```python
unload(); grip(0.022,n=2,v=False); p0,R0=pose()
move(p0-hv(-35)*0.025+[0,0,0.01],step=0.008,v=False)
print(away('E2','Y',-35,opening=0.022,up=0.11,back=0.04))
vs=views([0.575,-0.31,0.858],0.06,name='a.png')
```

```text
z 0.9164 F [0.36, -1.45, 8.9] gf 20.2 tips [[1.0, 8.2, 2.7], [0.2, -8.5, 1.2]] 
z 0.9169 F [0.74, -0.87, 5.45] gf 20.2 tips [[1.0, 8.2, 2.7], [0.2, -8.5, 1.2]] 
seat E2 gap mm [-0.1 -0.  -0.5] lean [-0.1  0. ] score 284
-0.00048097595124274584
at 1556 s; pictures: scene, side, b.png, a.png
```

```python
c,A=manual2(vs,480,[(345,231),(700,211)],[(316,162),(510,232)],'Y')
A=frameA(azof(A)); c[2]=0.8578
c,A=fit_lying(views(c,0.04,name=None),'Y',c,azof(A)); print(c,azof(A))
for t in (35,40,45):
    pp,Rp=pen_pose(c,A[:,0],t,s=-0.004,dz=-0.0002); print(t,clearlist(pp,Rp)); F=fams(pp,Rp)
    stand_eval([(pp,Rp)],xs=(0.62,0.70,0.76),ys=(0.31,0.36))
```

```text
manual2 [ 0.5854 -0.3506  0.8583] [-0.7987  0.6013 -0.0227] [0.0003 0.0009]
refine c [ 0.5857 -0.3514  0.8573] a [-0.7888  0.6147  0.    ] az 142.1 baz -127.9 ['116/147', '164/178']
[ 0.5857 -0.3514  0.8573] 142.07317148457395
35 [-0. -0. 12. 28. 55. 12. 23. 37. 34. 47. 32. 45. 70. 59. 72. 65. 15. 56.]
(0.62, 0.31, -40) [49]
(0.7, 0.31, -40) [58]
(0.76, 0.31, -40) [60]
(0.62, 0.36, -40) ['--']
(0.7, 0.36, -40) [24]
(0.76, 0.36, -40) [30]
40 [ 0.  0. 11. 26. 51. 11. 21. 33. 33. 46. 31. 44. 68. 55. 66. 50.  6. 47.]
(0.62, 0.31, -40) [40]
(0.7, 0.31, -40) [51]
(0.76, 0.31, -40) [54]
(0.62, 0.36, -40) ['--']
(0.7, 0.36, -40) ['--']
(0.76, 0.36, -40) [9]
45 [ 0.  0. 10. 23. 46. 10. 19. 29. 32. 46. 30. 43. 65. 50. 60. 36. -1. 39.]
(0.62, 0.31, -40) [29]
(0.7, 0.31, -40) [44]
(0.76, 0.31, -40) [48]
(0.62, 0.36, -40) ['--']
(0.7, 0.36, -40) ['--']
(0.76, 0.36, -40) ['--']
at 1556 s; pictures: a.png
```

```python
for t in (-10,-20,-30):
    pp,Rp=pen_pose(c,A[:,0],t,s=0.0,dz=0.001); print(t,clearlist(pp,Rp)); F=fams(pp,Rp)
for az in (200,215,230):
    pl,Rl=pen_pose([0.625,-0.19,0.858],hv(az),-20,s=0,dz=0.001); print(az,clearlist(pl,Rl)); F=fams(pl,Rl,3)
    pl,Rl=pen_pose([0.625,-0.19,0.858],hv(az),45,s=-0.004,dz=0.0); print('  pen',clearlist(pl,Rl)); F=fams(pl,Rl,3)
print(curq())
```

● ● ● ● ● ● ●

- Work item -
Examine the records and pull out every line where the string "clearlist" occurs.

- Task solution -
    pp,Rp=pen_pose(c,A[:,0],t,s=-0.004,dz=-0.0002); print(t,clearlist(pp,Rp)); F=fams(pp,Rp)
    pp,Rp=pen_pose(c,A[:,0],t,s=0.0,dz=0.001); print(t,clearlist(pp,Rp)); F=fams(pp,Rp)
    pl,Rl=pen_pose([0.625,-0.19,0.858],hv(az),-20,s=0,dz=0.001); print(az,clearlist(pl,Rl)); F=fams(pl,Rl,3)
    pl,Rl=pen_pose([0.625,-0.19,0.858],hv(az),45,s=-0.004,dz=0.0); print('  pen',clearlist(pl,Rl)); F=fams(pl,Rl,3)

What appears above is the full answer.